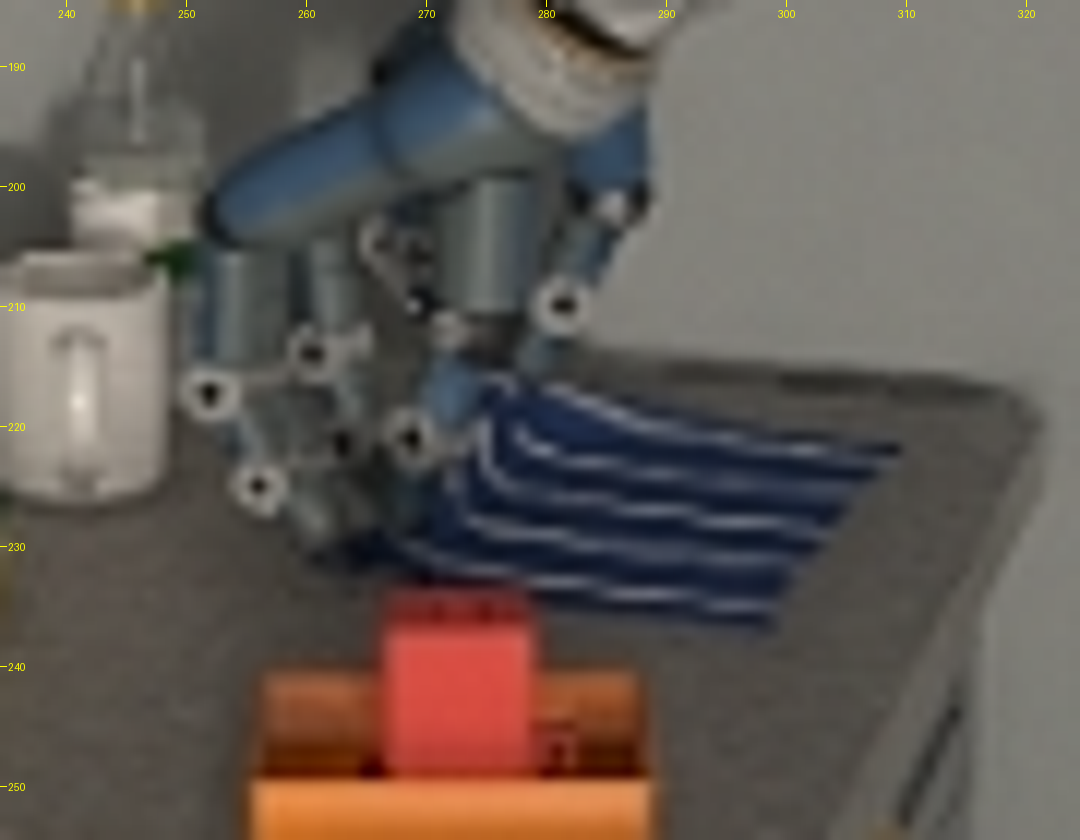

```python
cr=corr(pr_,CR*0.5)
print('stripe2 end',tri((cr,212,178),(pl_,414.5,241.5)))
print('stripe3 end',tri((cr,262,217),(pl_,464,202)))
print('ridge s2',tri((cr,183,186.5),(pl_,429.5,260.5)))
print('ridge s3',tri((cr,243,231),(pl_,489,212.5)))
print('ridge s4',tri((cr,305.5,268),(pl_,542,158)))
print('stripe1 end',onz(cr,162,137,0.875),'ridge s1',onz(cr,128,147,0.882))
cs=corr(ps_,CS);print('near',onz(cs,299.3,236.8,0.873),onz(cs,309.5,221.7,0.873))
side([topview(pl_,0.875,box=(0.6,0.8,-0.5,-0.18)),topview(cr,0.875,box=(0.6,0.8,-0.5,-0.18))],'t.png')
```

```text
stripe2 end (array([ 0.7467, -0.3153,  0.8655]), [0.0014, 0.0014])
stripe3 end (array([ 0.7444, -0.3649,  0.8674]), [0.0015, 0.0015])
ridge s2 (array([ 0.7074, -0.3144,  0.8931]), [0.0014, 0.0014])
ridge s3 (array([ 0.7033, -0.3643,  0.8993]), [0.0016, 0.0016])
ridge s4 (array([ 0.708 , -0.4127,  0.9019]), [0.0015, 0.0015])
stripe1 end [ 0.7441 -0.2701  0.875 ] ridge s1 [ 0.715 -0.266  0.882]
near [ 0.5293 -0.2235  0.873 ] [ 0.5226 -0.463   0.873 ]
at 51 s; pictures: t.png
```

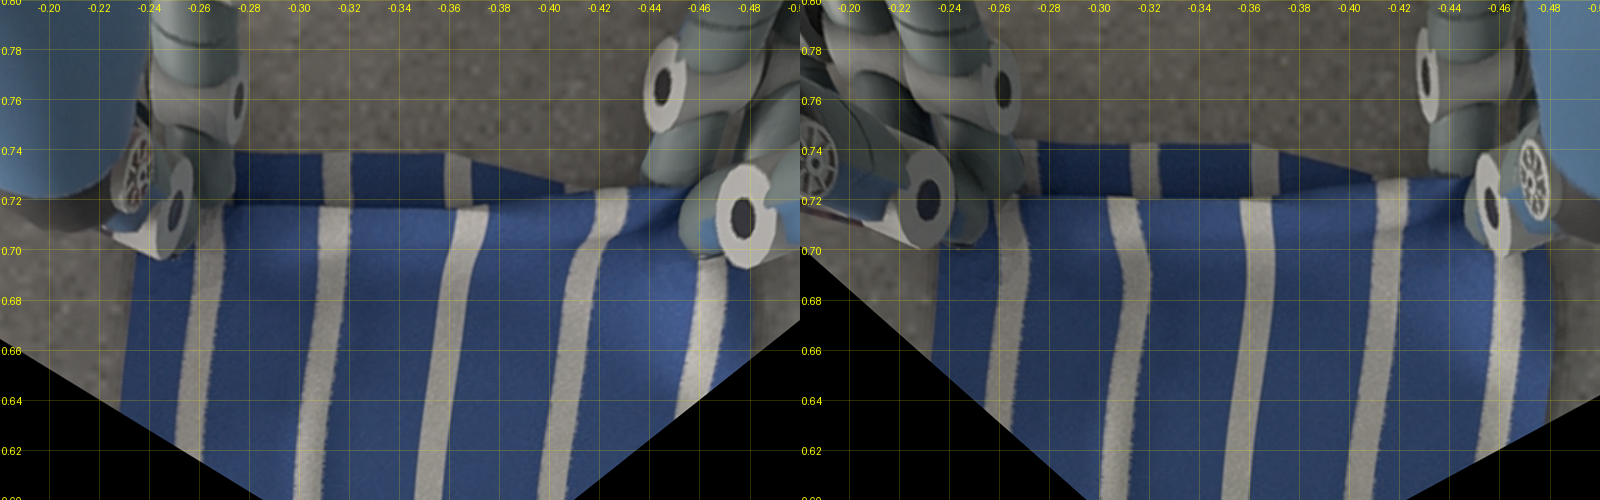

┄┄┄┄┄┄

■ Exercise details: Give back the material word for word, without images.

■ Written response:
```python
cr=corr(pr_,CR*0.5)
print('stripe2 end',tri((cr,212,178),(pl_,414.5,241.5)))
print('stripe3 end',tri((cr,262,217),(pl_,464,202)))
print('ridge s2',tri((cr,183,186.5),(pl_,429.5,260.5)))
print('ridge s3',tri((cr,243,231),(pl_,489,212.5)))
print('ridge s4',tri((cr,305.5,268),(pl_,542,158)))
print('stripe1 end',onz(cr,162,137,0.875),'ridge s1',onz(cr,128,147,0.882))
cs=corr(ps_,CS);print('near',onz(cs,299.3,236.8,0.873),onz(cs,309.5,221.7,0.873))
side([topview(pl_,0.875,box=(0.6,0.8,-0.5,-0.18)),topview(cr,0.875,box=(0.6,0.8,-0.5,-0.18))],'t.png')
```

```text
stripe2 end (array([ 0.7467, -0.3153,  0.8655]), [0.0014, 0.0014])
stripe3 end (array([ 0.7444, -0.3649,  0.8674]), [0.0015, 0.0015])
ridge s2 (array([ 0.7074, -0.3144,  0.8931]), [0.0014, 0.0014])
ridge s3 (array([ 0.7033, -0.3643,  0.8993]), [0.0016, 0.0016])
ridge s4 (array([ 0.708 , -0.4127,  0.9019]), [0.0015, 0.0015])
stripe1 end [ 0.7441 -0.2701  0.875 ] ridge s1 [ 0.715 -0.266  0.882]
near [ 0.5293 -0.2235  0.873 ] [ 0.5226 -0.463   0.873 ]
at 51 s; pictures: t.png
```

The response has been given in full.